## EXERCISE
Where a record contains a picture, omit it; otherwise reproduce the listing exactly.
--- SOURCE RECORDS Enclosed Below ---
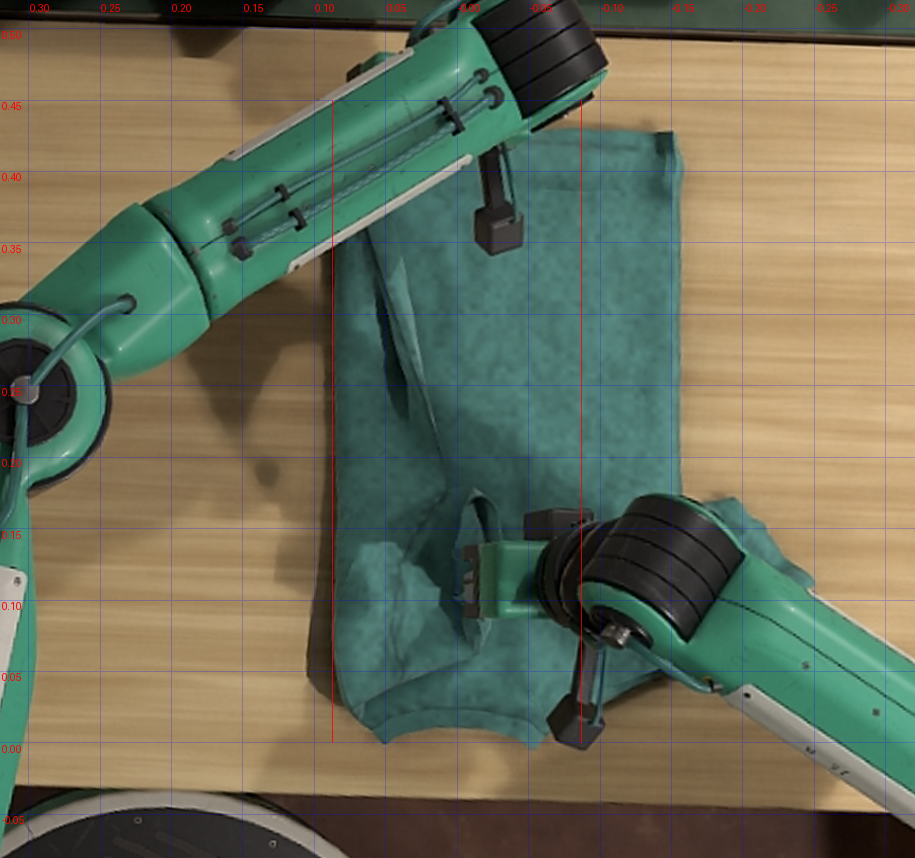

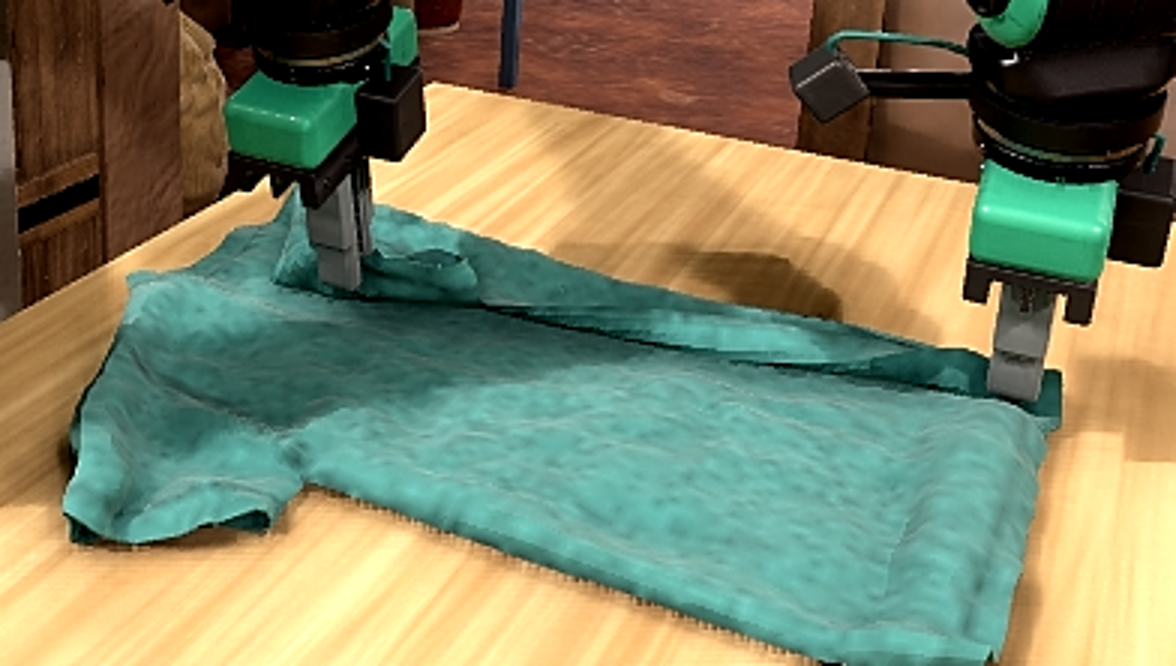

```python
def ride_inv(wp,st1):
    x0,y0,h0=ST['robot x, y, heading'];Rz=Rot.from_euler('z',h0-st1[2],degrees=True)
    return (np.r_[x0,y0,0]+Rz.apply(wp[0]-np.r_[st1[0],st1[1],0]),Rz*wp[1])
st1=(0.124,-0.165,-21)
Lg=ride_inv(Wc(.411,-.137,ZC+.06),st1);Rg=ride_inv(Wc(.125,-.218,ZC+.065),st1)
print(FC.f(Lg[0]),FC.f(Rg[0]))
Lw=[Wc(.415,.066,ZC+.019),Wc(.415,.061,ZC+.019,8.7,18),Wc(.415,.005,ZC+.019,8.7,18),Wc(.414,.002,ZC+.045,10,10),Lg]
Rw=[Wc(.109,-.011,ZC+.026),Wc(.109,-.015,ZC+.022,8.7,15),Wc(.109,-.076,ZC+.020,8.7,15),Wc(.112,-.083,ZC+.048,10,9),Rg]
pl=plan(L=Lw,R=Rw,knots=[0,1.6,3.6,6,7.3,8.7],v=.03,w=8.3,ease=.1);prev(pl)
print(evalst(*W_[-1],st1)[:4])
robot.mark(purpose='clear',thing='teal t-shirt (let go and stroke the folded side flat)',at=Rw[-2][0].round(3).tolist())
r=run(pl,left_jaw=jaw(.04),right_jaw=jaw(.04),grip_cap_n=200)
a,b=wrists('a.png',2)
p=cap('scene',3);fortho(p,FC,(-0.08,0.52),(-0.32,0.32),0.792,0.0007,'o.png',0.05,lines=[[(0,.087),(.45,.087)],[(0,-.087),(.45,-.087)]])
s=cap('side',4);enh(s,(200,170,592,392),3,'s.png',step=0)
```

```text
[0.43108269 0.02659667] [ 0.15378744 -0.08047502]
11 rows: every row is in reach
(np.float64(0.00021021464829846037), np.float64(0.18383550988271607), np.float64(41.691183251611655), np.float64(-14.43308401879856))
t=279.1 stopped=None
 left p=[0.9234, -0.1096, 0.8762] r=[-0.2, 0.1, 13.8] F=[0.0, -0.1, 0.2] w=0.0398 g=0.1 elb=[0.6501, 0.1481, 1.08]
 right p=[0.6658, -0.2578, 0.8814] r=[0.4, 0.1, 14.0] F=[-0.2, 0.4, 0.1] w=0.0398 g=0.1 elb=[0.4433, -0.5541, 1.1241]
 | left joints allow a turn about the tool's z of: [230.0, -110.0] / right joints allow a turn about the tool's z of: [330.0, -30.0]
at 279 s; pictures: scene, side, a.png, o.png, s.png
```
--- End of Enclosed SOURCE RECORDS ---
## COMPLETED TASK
```python
def ride_inv(wp,st1):
    x0,y0,h0=ST['robot x, y, heading'];Rz=Rot.from_euler('z',h0-st1[2],degrees=True)
    return (np.r_[x0,y0,0]+Rz.apply(wp[0]-np.r_[st1[0],st1[1],0]),Rz*wp[1])
st1=(0.124,-0.165,-21)
Lg=ride_inv(Wc(.411,-.137,ZC+.06),st1);Rg=ride_inv(Wc(.125,-.218,ZC+.065),st1)
print(FC.f(Lg[0]),FC.f(Rg[0]))
Lw=[Wc(.415,.066,ZC+.019),Wc(.415,.061,ZC+.019,8.7,18),Wc(.415,.005,ZC+.019,8.7,18),Wc(.414,.002,ZC+.045,10,10),Lg]
Rw=[Wc(.109,-.011,ZC+.026),Wc(.109,-.015,ZC+.022,8.7,15),Wc(.109,-.076,ZC+.020,8.7,15),Wc(.112,-.083,ZC+.048,10,9),Rg]
pl=plan(L=Lw,R=Rw,knots=[0,1.6,3.6,6,7.3,8.7],v=.03,w=8.3,ease=.1);prev(pl)
print(evalst(*W_[-1],st1)[:4])
robot.mark(purpose='clear',thing='teal t-shirt (let go and stroke the folded side flat)',at=Rw[-2][0].round(3).tolist())
r=run(pl,left_jaw=jaw(.04),right_jaw=jaw(.04),grip_cap_n=200)
a,b=wrists('a.png',2)
p=cap('scene',3);fortho(p,FC,(-0.08,0.52),(-0.32,0.32),0.792,0.0007,'o.png',0.05,lines=[[(0,.087),(.45,.087)],[(0,-.087),(.45,-.087)]])
s=cap('side',4);enh(s,(200,170,592,392),3,'s.png',step=0)
```

```text
[0.43108269 0.02659667] [ 0.15378744 -0.08047502]
11 rows: every row is in reach
(np.float64(0.00021021464829846037), np.float64(0.18383550988271607), np.float64(41.691183251611655), np.float64(-14.43308401879856))
t=279.1 stopped=None
 left p=[0.9234, -0.1096, 0.8762] r=[-0.2, 0.1, 13.8] F=[0.0, -0.1, 0.2] w=0.0398 g=0.1 elb=[0.6501, 0.1481, 1.08]
 right p=[0.6658, -0.2578, 0.8814] r=[0.4, 0.1, 14.0] F=[-0.2, 0.4, 0.1] w=0.0398 g=0.1 elb=[0.4433, -0.5541, 1.1241]
 | left joints allow a turn about the tool's z of: [230.0, -110.0] / right joints allow a turn about the tool's z of: [330.0, -30.0]
at 279 s; pictures: scene, side, a.png, o.png, s.png
```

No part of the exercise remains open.